Nagel and Wickmark were also instrumental in collecting and publishing the testimonies of Rock, Gruber, Gleim and Mayer, as well as various accounts of the lives and deaths of community members. It is fair to say that without the extensive travels and publication efforts of Nagel and Wickmark, the Community of True Inspiration would not have survived for long after Rock’s death. Nagel died in 1779, and Wickmark seven years later.
Several letters dated from 1758 to 1761 to and from Nagel provide evidence that he was working on a major project at that time to identify all testimonies from 1714-1749. more...
Transcription of above
An L[ieber] Br. Hackenbrach mit beyzuschliessen.
Den 22 Aug kahm ich von Homburg über Himbach und Bergheim glücklich hier an zu Lieblos, nahm gleich eine angefangene Arbeit vor, wodurch mir ins Andencken gekommen ist, was H[errn] Bruder schon vorm Jahr gemeldet, daß Er Zeugnisse habe von 1718.
Von diesen bitte mir folgende Abschrifften zu schicken:
1). Vom 2, 3, und 4 Febr 1718 zu Homburgshausen geschehen; und
2.) Zwey Zeugnisse, die zu Schwartzenau den 5 Febr 1718 ausgesprochen werden.
[In Br. Rocks Hand=Diario, so Er mit vielen Andern mir Selbst vorhat, habe gefunden, daß zu Homburgshausen den 4 Febr drey Zeugnisse in der Versammlung geschehen, und bey der Abreyse den 5 Febr an die angefochtene Schwester (:fragt sich: wer war du?) Den 6 Febr wird durch Ursula Mayerin auch eins in Schwartzenau geschehen seyn nach Innhalt solches Hand=Diari ]

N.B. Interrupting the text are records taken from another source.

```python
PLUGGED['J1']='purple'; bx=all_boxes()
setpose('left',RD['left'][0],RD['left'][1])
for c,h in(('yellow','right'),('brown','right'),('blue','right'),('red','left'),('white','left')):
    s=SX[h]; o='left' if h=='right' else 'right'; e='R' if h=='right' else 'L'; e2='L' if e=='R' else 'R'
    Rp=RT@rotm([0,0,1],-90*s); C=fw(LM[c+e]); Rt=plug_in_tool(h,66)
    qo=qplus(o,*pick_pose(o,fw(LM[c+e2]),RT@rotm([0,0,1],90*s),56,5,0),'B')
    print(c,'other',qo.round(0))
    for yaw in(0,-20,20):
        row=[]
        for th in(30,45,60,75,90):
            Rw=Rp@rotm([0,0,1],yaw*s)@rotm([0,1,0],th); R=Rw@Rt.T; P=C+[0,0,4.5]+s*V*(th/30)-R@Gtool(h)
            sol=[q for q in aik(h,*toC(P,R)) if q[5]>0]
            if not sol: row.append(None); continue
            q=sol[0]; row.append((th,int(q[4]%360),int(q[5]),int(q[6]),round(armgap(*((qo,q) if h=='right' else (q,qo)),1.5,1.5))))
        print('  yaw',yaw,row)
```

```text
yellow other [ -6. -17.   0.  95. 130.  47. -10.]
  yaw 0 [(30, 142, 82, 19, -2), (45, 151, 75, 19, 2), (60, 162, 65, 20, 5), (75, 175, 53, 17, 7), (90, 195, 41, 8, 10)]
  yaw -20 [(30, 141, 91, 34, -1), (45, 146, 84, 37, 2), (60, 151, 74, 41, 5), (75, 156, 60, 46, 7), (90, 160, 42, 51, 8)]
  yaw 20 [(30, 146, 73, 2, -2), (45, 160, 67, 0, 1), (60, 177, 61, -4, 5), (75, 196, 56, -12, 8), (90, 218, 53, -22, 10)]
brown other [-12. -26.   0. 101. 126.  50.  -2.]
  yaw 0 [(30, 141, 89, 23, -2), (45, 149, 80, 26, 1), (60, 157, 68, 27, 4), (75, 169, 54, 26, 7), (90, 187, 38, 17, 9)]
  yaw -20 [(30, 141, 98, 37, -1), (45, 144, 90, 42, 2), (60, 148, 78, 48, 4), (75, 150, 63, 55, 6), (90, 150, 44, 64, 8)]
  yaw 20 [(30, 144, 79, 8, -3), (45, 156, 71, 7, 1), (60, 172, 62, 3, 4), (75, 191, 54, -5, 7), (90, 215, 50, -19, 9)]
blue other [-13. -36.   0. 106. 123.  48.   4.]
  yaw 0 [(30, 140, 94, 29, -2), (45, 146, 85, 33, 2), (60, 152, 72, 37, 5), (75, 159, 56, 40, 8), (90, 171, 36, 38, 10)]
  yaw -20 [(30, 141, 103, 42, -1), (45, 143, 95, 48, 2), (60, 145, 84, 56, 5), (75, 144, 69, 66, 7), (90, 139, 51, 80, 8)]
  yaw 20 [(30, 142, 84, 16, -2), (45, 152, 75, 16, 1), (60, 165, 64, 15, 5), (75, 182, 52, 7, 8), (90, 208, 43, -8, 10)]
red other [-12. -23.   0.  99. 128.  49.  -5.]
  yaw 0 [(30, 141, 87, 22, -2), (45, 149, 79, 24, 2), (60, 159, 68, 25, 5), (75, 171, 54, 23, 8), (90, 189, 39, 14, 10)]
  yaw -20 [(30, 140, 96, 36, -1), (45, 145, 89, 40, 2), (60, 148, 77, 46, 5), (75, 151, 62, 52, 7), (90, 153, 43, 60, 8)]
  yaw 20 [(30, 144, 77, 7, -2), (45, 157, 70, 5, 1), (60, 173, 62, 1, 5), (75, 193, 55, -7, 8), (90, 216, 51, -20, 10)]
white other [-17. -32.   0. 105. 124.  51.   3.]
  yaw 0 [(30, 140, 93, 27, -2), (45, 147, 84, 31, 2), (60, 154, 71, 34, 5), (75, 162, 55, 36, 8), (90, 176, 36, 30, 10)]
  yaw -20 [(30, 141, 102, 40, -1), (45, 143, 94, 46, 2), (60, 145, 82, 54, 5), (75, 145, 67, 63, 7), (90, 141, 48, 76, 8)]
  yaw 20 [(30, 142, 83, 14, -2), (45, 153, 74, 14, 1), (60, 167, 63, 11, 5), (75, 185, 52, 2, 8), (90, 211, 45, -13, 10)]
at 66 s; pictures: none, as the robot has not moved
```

3.) bitte um Abschriten der Zeugnisse die Er hat vom 11 Juny biss den 18 Juny 1718 die im Wittgensteinischen geschehen sind. Vom 12 Juny ist Eins hier: das zu Schwartzenau geschehen, und anfangt: Wahre Beugsamkeit p das End ist: davon kommen möget.
4.) von denen Zeugnissen, die Er hat vom Januario 1718, bitte die vier ersten Wort, als den Anfang, und 4 letzte Wort, als das End jedes Zeugnisses mit zu schicken.
5.) Ob Grubers Anfangs des Jahres 1715 in Homburgshausen geschehen? Ob nichts aufgeschrieben, was hoc tempore Gruber zu Berlenburg in der Kirche bezeuget, dann in der Kirche war Er?
6.) Ob von der Reyse nichts wissend, da Br. Rock im Julio oder Junio 1715 ins Waldeckische und nach Bitterfeld gethan hat?
7.) Ob und was Br. Keysig Schriftliches habe von Br. Duills Reyse mit Br. Rock nach Runckel und auf den Westerwald? Solches zu schicken die Maß an Br. Jonas.
Lieblos den 23 Aug 1759
The Nagel correspondence, which includes requests for information on the early testimonies to J.A. Gruber in Pennsylvania, further shows that Nagel was very concerned that the corpus of divine testimonies might be lost and was therefore seeking information and sources to compile his register of all testimonies. We also find partial drafts of the register among his papers.
While the Haupt=Register is undated, internal clues corroborate the dates from the Nagel correspondence. We note that there are references to the second edition of Geschrei zur Mitternacht, a collection of J.C. Gleim testimonies, printed in 1758, but no reference to the collection of Ursula Mayer testimonies, Himmlischer Abendschein, published in 1781. A closer look at the Haupt=Register’s references to the Rock Sammlungen (yearbooks of J.F. Rock testimonies) narrows it further. We find references to printed volumes of the Rock Sammlungen up to number XIV (published in 1761) but none from XV (published in 1764) on. So we can safely assume a date of 1762 (or perhaps 1763).